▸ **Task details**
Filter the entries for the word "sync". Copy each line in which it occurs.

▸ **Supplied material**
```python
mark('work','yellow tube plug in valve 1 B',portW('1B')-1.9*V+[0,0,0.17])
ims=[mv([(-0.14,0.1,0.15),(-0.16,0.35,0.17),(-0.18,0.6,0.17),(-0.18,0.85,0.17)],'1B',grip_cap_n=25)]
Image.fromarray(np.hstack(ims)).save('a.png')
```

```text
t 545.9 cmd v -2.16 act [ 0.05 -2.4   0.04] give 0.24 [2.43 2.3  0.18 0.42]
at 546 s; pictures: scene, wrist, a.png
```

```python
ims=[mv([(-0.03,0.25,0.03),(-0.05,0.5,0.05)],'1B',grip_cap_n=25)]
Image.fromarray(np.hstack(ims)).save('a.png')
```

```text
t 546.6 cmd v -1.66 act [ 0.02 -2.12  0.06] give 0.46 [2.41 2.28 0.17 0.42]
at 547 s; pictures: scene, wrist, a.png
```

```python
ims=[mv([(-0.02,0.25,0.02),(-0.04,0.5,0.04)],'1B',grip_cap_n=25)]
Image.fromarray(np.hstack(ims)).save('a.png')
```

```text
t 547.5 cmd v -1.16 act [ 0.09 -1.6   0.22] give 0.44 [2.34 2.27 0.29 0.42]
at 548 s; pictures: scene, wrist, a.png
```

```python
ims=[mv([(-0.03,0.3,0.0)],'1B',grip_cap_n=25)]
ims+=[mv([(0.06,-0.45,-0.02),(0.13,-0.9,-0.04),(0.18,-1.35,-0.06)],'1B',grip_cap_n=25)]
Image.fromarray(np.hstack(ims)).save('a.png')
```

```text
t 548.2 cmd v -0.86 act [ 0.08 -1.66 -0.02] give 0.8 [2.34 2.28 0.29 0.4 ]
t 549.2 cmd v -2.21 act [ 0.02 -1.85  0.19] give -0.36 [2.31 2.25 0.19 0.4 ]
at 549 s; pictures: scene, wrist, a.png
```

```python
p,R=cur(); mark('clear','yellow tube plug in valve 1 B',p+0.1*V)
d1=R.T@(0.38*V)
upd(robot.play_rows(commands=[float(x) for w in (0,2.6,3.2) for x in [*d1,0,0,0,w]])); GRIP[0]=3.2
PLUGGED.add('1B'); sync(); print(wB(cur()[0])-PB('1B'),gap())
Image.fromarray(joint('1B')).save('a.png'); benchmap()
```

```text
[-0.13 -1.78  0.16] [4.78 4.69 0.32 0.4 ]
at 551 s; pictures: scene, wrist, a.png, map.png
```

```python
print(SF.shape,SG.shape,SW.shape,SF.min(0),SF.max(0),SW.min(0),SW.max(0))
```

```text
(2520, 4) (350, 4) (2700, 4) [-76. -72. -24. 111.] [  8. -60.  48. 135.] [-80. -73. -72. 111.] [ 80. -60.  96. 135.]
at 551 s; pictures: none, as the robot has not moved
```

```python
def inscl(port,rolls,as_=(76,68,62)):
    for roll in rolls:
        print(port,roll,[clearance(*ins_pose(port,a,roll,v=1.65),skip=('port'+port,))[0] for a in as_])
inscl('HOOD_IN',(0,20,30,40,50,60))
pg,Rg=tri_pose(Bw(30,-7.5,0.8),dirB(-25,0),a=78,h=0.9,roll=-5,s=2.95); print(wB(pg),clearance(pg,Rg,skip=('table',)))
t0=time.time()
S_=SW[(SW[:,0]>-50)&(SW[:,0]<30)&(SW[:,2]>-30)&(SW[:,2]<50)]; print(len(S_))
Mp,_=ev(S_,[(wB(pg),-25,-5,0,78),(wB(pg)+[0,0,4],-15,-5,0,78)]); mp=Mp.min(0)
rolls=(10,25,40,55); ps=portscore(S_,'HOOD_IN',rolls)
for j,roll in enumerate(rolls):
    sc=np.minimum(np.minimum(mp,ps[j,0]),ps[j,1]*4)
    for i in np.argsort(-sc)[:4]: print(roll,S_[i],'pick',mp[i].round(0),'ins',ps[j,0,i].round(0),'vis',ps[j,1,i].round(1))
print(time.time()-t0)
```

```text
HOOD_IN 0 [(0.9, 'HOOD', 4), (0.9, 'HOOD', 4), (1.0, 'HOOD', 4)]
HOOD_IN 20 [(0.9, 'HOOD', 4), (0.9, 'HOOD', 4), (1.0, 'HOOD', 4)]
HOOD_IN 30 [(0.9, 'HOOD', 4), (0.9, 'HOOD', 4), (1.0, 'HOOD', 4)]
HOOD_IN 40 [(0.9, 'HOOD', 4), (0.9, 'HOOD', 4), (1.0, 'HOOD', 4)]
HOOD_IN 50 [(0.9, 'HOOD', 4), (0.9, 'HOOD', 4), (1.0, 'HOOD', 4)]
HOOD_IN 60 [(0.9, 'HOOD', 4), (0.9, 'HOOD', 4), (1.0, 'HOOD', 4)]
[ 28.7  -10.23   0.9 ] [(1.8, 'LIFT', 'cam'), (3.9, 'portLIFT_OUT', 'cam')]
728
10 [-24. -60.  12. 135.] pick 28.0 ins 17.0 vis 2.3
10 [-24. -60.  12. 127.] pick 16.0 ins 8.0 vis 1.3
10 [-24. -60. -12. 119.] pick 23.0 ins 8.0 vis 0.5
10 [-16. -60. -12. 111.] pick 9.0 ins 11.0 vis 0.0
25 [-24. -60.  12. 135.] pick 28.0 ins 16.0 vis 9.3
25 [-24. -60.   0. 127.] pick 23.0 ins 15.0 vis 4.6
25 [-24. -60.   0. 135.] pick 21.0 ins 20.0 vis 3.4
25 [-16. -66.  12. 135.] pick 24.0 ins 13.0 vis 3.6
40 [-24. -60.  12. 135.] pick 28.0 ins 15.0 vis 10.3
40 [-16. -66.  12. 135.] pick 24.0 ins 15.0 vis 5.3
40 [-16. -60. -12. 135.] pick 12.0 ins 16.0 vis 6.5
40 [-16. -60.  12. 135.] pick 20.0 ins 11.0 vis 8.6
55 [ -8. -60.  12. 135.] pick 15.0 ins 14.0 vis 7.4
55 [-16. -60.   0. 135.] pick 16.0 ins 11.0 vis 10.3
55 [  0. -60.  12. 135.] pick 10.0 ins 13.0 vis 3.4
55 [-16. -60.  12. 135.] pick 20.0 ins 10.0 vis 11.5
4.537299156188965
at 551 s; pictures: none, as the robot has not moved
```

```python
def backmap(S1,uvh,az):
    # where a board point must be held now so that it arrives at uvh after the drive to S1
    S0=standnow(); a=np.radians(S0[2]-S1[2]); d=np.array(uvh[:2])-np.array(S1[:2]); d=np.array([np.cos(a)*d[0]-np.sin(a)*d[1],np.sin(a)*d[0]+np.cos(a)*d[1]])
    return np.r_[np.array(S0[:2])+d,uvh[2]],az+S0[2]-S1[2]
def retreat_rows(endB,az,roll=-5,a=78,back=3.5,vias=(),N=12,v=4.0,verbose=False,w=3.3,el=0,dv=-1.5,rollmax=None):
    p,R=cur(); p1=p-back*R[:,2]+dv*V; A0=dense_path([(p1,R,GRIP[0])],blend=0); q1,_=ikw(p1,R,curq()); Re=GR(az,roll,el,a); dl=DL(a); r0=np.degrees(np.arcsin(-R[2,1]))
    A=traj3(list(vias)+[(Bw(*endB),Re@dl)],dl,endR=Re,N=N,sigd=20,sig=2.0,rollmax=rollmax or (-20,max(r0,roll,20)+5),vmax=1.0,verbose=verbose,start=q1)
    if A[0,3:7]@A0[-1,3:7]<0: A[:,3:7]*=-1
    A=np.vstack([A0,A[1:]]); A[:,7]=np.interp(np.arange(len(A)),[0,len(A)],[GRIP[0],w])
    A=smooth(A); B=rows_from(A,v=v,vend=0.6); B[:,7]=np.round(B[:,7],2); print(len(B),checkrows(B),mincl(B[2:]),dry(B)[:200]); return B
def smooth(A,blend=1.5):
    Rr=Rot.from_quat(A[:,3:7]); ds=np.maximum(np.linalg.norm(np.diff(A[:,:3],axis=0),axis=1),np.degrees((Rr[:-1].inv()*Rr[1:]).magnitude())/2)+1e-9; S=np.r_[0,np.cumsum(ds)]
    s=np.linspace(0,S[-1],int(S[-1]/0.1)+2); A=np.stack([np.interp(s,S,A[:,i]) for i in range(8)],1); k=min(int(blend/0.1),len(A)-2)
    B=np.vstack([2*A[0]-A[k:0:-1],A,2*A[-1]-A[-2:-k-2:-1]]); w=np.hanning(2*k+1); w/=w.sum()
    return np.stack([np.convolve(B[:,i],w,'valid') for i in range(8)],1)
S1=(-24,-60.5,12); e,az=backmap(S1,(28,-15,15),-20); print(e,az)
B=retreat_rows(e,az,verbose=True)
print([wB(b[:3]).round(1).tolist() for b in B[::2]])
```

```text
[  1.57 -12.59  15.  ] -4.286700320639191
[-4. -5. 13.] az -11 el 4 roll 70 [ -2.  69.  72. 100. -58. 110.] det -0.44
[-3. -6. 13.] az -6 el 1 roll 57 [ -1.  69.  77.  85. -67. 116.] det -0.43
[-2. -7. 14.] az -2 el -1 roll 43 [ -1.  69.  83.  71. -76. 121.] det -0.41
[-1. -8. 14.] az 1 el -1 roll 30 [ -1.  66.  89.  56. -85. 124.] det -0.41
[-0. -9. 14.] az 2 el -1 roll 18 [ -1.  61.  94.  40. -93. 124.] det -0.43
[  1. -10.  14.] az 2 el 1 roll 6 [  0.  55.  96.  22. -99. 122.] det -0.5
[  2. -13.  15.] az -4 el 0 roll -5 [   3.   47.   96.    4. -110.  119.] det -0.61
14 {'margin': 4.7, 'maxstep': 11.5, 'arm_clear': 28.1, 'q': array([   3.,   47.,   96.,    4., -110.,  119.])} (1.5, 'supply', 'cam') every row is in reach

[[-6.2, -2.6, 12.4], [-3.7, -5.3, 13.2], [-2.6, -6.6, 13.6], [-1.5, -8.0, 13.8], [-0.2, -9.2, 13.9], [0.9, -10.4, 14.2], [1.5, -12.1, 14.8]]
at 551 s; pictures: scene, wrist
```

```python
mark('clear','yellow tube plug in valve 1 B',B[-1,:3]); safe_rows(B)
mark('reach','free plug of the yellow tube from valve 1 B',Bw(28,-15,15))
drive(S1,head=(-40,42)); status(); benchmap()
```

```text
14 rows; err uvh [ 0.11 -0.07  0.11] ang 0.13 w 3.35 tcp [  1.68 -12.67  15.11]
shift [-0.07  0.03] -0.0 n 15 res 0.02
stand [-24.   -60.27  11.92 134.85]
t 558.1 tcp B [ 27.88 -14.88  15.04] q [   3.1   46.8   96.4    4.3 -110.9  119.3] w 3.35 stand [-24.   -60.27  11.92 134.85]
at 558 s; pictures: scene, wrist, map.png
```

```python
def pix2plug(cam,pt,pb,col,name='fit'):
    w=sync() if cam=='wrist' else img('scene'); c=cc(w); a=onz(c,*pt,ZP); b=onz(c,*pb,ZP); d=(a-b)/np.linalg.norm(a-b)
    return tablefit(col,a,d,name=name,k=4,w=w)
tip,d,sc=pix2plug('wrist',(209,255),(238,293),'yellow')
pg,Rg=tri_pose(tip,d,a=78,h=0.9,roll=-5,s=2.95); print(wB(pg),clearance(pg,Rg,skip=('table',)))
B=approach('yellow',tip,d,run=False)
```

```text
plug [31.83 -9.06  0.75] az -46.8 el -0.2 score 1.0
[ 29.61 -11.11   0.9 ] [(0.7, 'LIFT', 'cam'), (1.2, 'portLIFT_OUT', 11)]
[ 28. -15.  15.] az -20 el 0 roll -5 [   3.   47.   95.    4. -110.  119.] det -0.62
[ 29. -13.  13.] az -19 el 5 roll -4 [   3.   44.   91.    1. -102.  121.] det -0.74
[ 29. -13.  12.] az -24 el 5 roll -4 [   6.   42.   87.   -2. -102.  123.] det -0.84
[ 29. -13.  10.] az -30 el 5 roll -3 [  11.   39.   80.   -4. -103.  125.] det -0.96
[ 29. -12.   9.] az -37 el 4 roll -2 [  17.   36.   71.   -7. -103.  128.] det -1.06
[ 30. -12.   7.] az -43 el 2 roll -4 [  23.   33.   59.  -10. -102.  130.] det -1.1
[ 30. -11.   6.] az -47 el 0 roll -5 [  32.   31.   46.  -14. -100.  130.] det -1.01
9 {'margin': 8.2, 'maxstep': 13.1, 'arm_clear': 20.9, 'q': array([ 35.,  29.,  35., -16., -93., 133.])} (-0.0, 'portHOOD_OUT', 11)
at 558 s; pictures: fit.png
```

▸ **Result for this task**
PLUGGED.add('1B'); sync(); print(wB(cur()[0])-PB('1B'),gap())
    w=sync() if cam=='wrist' else img('scene'); c=cc(w); a=onz(c,*pt,ZP); b=onz(c,*pb,ZP); d=(a-b)/np.linalg.norm(a-b)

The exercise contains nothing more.